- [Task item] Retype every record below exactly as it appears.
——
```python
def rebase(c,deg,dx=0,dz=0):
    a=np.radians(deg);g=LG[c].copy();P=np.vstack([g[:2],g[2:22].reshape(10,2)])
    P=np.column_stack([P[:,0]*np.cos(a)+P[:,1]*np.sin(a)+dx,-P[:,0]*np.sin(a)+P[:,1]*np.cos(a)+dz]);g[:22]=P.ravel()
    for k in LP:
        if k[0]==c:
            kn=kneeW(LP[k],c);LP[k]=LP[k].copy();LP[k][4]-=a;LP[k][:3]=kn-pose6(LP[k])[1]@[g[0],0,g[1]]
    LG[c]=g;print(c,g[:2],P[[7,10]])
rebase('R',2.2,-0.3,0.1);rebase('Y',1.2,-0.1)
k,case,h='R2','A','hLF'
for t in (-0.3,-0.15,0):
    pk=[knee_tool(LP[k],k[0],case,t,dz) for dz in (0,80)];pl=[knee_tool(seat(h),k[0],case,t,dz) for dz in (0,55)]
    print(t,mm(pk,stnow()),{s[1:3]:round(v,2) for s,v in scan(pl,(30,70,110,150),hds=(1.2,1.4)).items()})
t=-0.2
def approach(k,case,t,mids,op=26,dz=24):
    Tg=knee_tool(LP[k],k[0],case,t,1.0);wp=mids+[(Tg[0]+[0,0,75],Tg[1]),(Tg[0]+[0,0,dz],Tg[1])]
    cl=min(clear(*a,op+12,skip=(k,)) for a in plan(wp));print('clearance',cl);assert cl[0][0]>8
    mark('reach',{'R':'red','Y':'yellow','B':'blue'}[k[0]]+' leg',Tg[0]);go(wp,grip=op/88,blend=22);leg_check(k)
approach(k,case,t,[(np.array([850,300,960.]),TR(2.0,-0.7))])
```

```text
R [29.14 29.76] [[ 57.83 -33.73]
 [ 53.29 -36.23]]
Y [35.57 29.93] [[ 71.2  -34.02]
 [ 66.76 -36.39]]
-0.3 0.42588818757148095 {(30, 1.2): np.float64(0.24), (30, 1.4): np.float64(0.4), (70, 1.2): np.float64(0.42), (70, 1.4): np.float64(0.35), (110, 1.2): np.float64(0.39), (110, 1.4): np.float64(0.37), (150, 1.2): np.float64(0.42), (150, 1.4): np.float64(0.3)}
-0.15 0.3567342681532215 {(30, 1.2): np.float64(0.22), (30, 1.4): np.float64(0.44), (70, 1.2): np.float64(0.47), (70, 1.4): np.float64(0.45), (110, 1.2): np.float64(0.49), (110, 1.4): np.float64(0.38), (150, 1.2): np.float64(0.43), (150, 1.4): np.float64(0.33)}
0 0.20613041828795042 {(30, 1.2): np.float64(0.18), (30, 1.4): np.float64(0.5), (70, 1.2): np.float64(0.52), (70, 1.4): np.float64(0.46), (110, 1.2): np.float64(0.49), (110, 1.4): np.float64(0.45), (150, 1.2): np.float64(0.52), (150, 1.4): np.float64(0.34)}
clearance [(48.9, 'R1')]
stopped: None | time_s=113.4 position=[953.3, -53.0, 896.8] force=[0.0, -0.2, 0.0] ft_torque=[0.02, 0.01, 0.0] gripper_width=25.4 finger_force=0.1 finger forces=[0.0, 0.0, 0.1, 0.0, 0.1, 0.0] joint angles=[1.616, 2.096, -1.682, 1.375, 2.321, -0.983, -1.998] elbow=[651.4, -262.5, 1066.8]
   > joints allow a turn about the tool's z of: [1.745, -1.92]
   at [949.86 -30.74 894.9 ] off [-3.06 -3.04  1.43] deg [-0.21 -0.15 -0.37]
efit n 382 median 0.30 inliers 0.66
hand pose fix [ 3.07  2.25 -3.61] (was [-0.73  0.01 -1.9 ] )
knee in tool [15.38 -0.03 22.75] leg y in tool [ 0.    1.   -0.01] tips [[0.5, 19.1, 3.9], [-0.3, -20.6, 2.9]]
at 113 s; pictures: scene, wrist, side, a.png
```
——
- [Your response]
```python
def rebase(c,deg,dx=0,dz=0):
    a=np.radians(deg);g=LG[c].copy();P=np.vstack([g[:2],g[2:22].reshape(10,2)])
    P=np.column_stack([P[:,0]*np.cos(a)+P[:,1]*np.sin(a)+dx,-P[:,0]*np.sin(a)+P[:,1]*np.cos(a)+dz]);g[:22]=P.ravel()
    for k in LP:
        if k[0]==c:
            kn=kneeW(LP[k],c);LP[k]=LP[k].copy();LP[k][4]-=a;LP[k][:3]=kn-pose6(LP[k])[1]@[g[0],0,g[1]]
    LG[c]=g;print(c,g[:2],P[[7,10]])
rebase('R',2.2,-0.3,0.1);rebase('Y',1.2,-0.1)
k,case,h='R2','A','hLF'
for t in (-0.3,-0.15,0):
    pk=[knee_tool(LP[k],k[0],case,t,dz) for dz in (0,80)];pl=[knee_tool(seat(h),k[0],case,t,dz) for dz in (0,55)]
    print(t,mm(pk,stnow()),{s[1:3]:round(v,2) for s,v in scan(pl,(30,70,110,150),hds=(1.2,1.4)).items()})
t=-0.2
def approach(k,case,t,mids,op=26,dz=24):
    Tg=knee_tool(LP[k],k[0],case,t,1.0);wp=mids+[(Tg[0]+[0,0,75],Tg[1]),(Tg[0]+[0,0,dz],Tg[1])]
    cl=min(clear(*a,op+12,skip=(k,)) for a in plan(wp));print('clearance',cl);assert cl[0][0]>8
    mark('reach',{'R':'red','Y':'yellow','B':'blue'}[k[0]]+' leg',Tg[0]);go(wp,grip=op/88,blend=22);leg_check(k)
approach(k,case,t,[(np.array([850,300,960.]),TR(2.0,-0.7))])
```

```text
R [29.14 29.76] [[ 57.83 -33.73]
 [ 53.29 -36.23]]
Y [35.57 29.93] [[ 71.2  -34.02]
 [ 66.76 -36.39]]
-0.3 0.42588818757148095 {(30, 1.2): np.float64(0.24), (30, 1.4): np.float64(0.4), (70, 1.2): np.float64(0.42), (70, 1.4): np.float64(0.35), (110, 1.2): np.float64(0.39), (110, 1.4): np.float64(0.37), (150, 1.2): np.float64(0.42), (150, 1.4): np.float64(0.3)}
-0.15 0.3567342681532215 {(30, 1.2): np.float64(0.22), (30, 1.4): np.float64(0.44), (70, 1.2): np.float64(0.47), (70, 1.4): np.float64(0.45), (110, 1.2): np.float64(0.49), (110, 1.4): np.float64(0.38), (150, 1.2): np.float64(0.43), (150, 1.4): np.float64(0.33)}
0 0.20613041828795042 {(30, 1.2): np.float64(0.18), (30, 1.4): np.float64(0.5), (70, 1.2): np.float64(0.52), (70, 1.4): np.float64(0.46), (110, 1.2): np.float64(0.49), (110, 1.4): np.float64(0.45), (150, 1.2): np.float64(0.52), (150, 1.4): np.float64(0.34)}
clearance [(48.9, 'R1')]
stopped: None | time_s=113.4 position=[953.3, -53.0, 896.8] force=[0.0, -0.2, 0.0] ft_torque=[0.02, 0.01, 0.0] gripper_width=25.4 finger_force=0.1 finger forces=[0.0, 0.0, 0.1, 0.0, 0.1, 0.0] joint angles=[1.616, 2.096, -1.682, 1.375, 2.321, -0.983, -1.998] elbow=[651.4, -262.5, 1066.8]
   > joints allow a turn about the tool's z of: [1.745, -1.92]
   at [949.86 -30.74 894.9 ] off [-3.06 -3.04  1.43] deg [-0.21 -0.15 -0.37]
efit n 382 median 0.30 inliers 0.66
hand pose fix [ 3.07  2.25 -3.61] (was [-0.73  0.01 -1.9 ] )
knee in tool [15.38 -0.03 22.75] leg y in tool [ 0.    1.   -0.01] tips [[0.5, 19.1, 3.9], [-0.3, -20.6, 2.9]]
at 113 s; pictures: scene, wrist, side, a.png
```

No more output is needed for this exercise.